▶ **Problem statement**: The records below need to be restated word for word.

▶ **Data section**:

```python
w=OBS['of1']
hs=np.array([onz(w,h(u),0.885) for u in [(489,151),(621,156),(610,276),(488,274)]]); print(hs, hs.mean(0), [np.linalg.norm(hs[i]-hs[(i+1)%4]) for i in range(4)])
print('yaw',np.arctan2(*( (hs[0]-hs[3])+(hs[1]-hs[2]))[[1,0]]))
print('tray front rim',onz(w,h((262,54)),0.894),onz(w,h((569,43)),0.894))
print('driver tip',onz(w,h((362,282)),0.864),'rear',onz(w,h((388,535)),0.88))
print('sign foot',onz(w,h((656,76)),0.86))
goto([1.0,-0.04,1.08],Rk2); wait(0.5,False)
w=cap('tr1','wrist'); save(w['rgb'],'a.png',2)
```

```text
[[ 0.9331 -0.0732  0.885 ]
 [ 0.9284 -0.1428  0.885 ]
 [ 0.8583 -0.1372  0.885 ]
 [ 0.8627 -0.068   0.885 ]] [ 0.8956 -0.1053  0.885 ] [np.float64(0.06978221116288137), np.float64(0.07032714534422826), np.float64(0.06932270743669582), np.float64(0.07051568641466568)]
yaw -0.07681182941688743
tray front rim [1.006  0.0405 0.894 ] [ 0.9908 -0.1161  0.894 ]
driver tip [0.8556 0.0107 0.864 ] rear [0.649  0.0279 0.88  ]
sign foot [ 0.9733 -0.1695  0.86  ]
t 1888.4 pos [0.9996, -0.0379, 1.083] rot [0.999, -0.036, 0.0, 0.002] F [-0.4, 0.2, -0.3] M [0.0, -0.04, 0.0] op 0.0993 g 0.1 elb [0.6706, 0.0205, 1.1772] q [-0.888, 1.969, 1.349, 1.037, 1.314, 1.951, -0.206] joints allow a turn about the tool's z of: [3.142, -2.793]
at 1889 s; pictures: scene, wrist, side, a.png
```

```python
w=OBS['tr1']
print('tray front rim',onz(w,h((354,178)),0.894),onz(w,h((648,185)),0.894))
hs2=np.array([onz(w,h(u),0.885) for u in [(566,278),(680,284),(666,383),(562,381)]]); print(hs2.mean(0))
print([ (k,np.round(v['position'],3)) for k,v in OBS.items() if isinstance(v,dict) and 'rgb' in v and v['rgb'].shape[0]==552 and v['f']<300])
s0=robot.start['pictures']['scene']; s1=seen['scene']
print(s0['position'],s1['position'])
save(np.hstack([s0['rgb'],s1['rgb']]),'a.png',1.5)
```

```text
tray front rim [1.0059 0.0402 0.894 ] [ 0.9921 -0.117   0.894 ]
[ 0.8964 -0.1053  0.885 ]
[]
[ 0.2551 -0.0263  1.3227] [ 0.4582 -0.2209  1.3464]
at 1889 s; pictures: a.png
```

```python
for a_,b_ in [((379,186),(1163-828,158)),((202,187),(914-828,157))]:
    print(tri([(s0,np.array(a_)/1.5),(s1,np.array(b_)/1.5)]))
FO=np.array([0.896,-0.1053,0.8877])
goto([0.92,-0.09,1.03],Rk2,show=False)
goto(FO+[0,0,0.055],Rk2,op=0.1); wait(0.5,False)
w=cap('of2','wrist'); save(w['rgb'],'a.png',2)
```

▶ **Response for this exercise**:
```python
w=OBS['of1']
hs=np.array([onz(w,h(u),0.885) for u in [(489,151),(621,156),(610,276),(488,274)]]); print(hs, hs.mean(0), [np.linalg.norm(hs[i]-hs[(i+1)%4]) for i in range(4)])
print('yaw',np.arctan2(*( (hs[0]-hs[3])+(hs[1]-hs[2]))[[1,0]]))
print('tray front rim',onz(w,h((262,54)),0.894),onz(w,h((569,43)),0.894))
print('driver tip',onz(w,h((362,282)),0.864),'rear',onz(w,h((388,535)),0.88))
print('sign foot',onz(w,h((656,76)),0.86))
goto([1.0,-0.04,1.08],Rk2); wait(0.5,False)
w=cap('tr1','wrist'); save(w['rgb'],'a.png',2)
```

```text
[[ 0.9331 -0.0732  0.885 ]
 [ 0.9284 -0.1428  0.885 ]
 [ 0.8583 -0.1372  0.885 ]
 [ 0.8627 -0.068   0.885 ]] [ 0.8956 -0.1053  0.885 ] [np.float64(0.06978221116288137), np.float64(0.07032714534422826), np.float64(0.06932270743669582), np.float64(0.07051568641466568)]
yaw -0.07681182941688743
tray front rim [1.006  0.0405 0.894 ] [ 0.9908 -0.1161  0.894 ]
driver tip [0.8556 0.0107 0.864 ] rear [0.649  0.0279 0.88  ]
sign foot [ 0.9733 -0.1695  0.86  ]
t 1888.4 pos [0.9996, -0.0379, 1.083] rot [0.999, -0.036, 0.0, 0.002] F [-0.4, 0.2, -0.3] M [0.0, -0.04, 0.0] op 0.0993 g 0.1 elb [0.6706, 0.0205, 1.1772] q [-0.888, 1.969, 1.349, 1.037, 1.314, 1.951, -0.206] joints allow a turn about the tool's z of: [3.142, -2.793]
at 1889 s; pictures: scene, wrist, side, a.png
```

```python
w=OBS['tr1']
print('tray front rim',onz(w,h((354,178)),0.894),onz(w,h((648,185)),0.894))
hs2=np.array([onz(w,h(u),0.885) for u in [(566,278),(680,284),(666,383),(562,381)]]); print(hs2.mean(0))
print([ (k,np.round(v['position'],3)) for k,v in OBS.items() if isinstance(v,dict) and 'rgb' in v and v['rgb'].shape[0]==552 and v['f']<300])
s0=robot.start['pictures']['scene']; s1=seen['scene']
print(s0['position'],s1['position'])
save(np.hstack([s0['rgb'],s1['rgb']]),'a.png',1.5)
```

```text
tray front rim [1.0059 0.0402 0.894 ] [ 0.9921 -0.117   0.894 ]
[ 0.8964 -0.1053  0.885 ]
[]
[ 0.2551 -0.0263  1.3227] [ 0.4582 -0.2209  1.3464]
at 1889 s; pictures: a.png
```

```python
for a_,b_ in [((379,186),(1163-828,158)),((202,187),(914-828,157))]:
    print(tri([(s0,np.array(a_)/1.5),(s1,np.array(b_)/1.5)]))
FO=np.array([0.896,-0.1053,0.8877])
goto([0.92,-0.09,1.03],Rk2,show=False)
goto(FO+[0,0,0.055],Rk2,op=0.1); wait(0.5,False)
w=cap('of2','wrist'); save(w['rgb'],'a.png',2)
```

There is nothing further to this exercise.